The other two daily YAJNAS are PITRI and NRI. PITRI YAJNA is an offering
of oblations to ancestors, as a symbol of man's acknowledgment of
his debt to the past, essence of whose wisdom illumines humanity
today. NRI YAJNA is an offering of food to strangers or the poor,
symbol of the present responsibilities of man, his duties to
contemporaries.
In the early afternoon I fulfilled a neighborly NRI YAJNA by a
visit to Gandhi's ashram for little girls. Mr. Wright accompanied
me on the ten-minute drive. Tiny young flowerlike faces atop the
long-stemmed colorful SARIS! At the end of a brief talk in Hindi
{FN44-7} which I was giving outdoors, the skies unloosed a sudden
downpour. Laughing, Mr. Wright and I climbed aboard the car and
sped back to MAGANVADI amidst sheets of driving silver. Such tropical
intensity and splash!
Reentering the guest house I was struck anew by the stark simplicity
and evidences of self-sacrifice which are everywhere present.

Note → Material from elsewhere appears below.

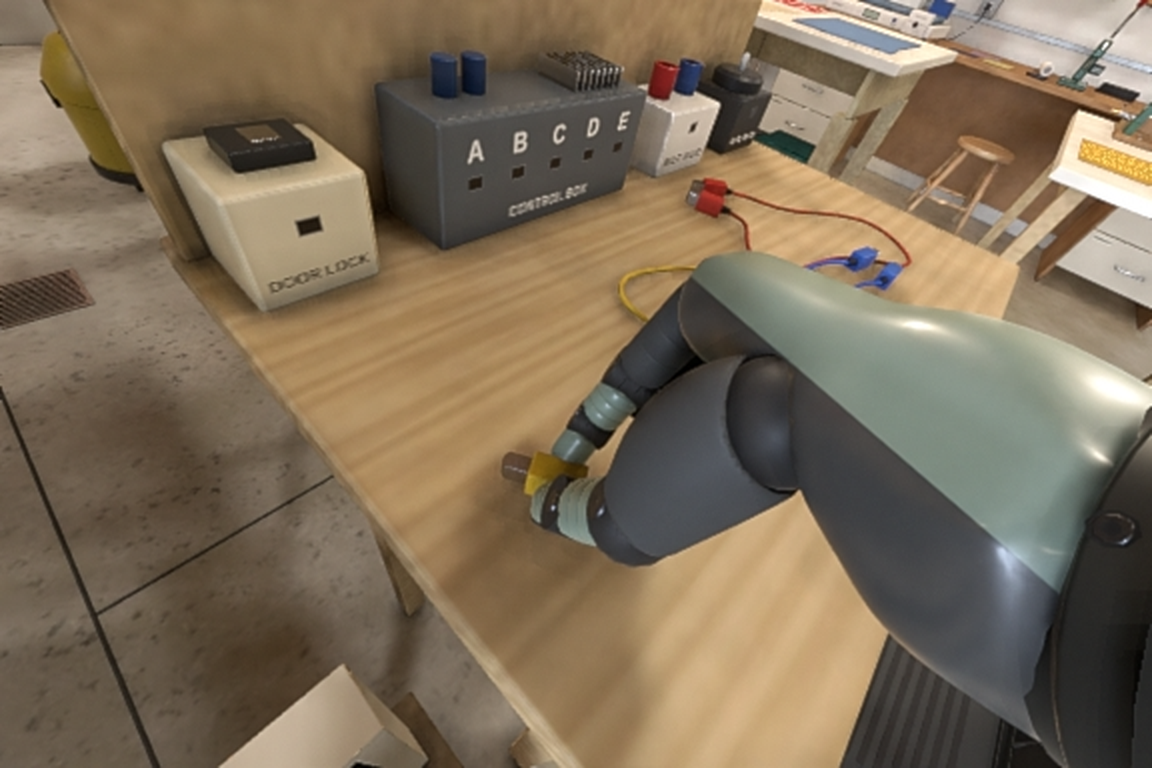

The Gandhi vow of non-possession came early in his married life.
Renouncing an extensive legal practice which had been yielding him
an annual income of more than $20,000, the Mahatma dispersed all
his wealth to the poor.
Sri Yukteswar used to poke gentle fun at the commonly inadequate
conceptions of renunciation.
"A beggar cannot renounce wealth," Master would say. "If a man laments:
'My business has failed; my wife has left me; I will renounce all
and enter a monastery,' to what worldly sacrifice is he referring?

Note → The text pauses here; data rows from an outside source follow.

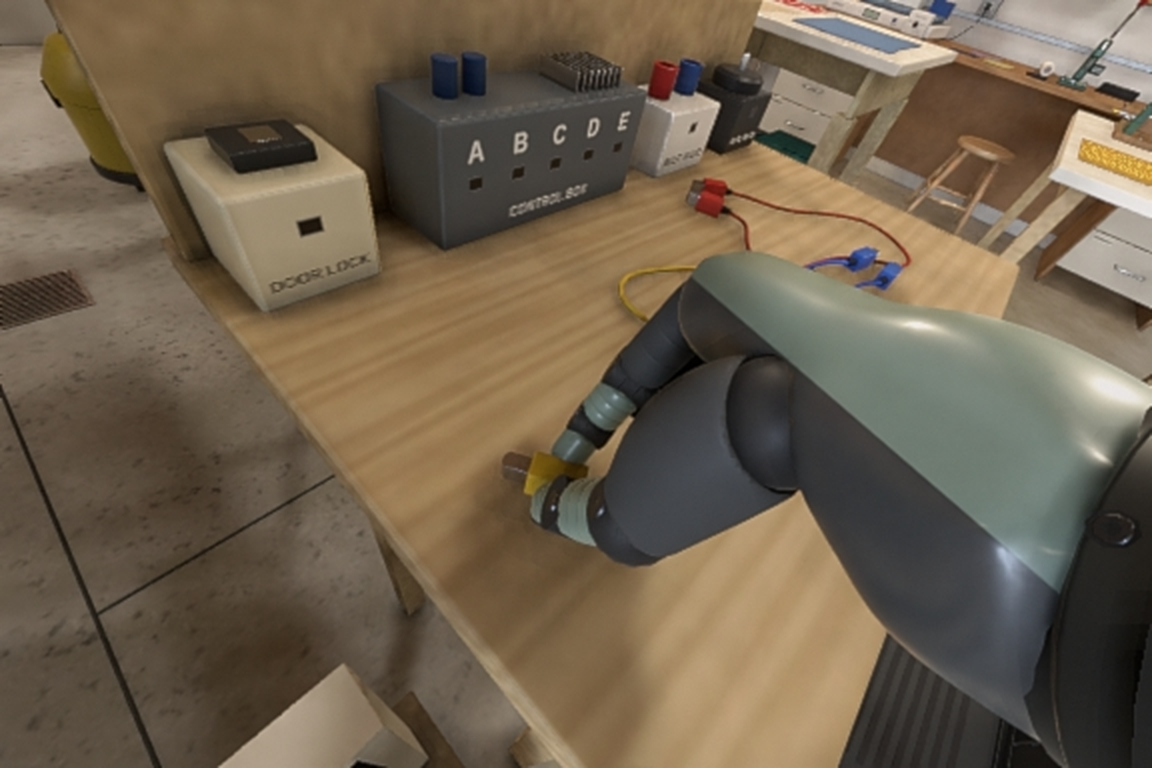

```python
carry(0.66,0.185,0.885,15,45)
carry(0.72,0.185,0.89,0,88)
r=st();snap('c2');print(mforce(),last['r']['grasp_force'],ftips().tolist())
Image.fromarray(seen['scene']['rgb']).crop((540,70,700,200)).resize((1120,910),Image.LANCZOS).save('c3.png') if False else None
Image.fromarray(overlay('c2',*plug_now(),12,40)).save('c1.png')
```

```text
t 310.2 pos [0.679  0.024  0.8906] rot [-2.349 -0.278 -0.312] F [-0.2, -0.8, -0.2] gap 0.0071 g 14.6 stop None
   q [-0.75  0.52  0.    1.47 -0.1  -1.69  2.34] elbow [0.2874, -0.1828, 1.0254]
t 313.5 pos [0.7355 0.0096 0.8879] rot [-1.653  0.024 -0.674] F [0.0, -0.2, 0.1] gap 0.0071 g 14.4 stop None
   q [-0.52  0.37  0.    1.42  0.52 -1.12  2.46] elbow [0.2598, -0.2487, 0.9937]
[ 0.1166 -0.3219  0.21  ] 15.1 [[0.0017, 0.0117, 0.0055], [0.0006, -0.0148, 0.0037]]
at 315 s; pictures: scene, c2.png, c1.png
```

He did not renounce wealth and love; they renounced him!"
Saints like Gandhi, on the other hand, have made not only tangible
material sacrifices, but also the more difficult renunciation of
selfish motive and private goal, merging their inmost being in the
stream of humanity as a whole.
The Mahatma's remarkable wife, Kasturabai, did not object when he
failed to set aside any part of his wealth for the use of herself
and their children. Married in early youth, Gandhi and his wife
took the vow of celibacy after the birth of several sons. {FN44-8}
A tranquil heroine in the intense drama that has been their life
together, Kasturabai has followed her husband to prison, shared
his three-week fasts, and fully borne her share of his endless
responsibilities. She has paid Gandhi the following tribute:
I thank you for having had the privilege of being your lifelong
companion and helpmate. I thank you for the most perfect marriage
in the world, based on BRAHMACHARYA (self-control) and not on sex.
I thank you for having considered me your equal in your life work
for India. I thank you for not being one of those husbands who spend
their time in gambling, racing, women, wine, and song, tiring of
their wives and children as the little boy quickly tires of his
childhood toys. How thankful I am that you were not one of those
husbands who devote their time to growing rich on the exploitation
of the labor of others.
How thankful I am that you put God and country before bribes, that
you had the courage of your convictions and a complete and implicit
faith in God. How thankful I am for a husband that put God and his
country before me. I am grateful to you for your tolerance of me
and my shortcomings of youth, when I grumbled and rebelled against
the change you made in our mode of living, from so much to so
little.
As a young child, I lived in your parents' home; your mother was a
great and good woman; she trained me, taught me how to be a brave,
courageous wife and how to keep the love and respect of her son,
my future husband. As the years passed and you became India's most
beloved leader, I had none of the fears that beset the wife who may
be cast aside when her husband has climbed the ladder of success,
as so often happens in other countries. I knew that death would
still find us husband and wife.
For years Kasturabai performed the duties of treasurer of the public
funds which the idolized Mahatma is able to raise by the millions.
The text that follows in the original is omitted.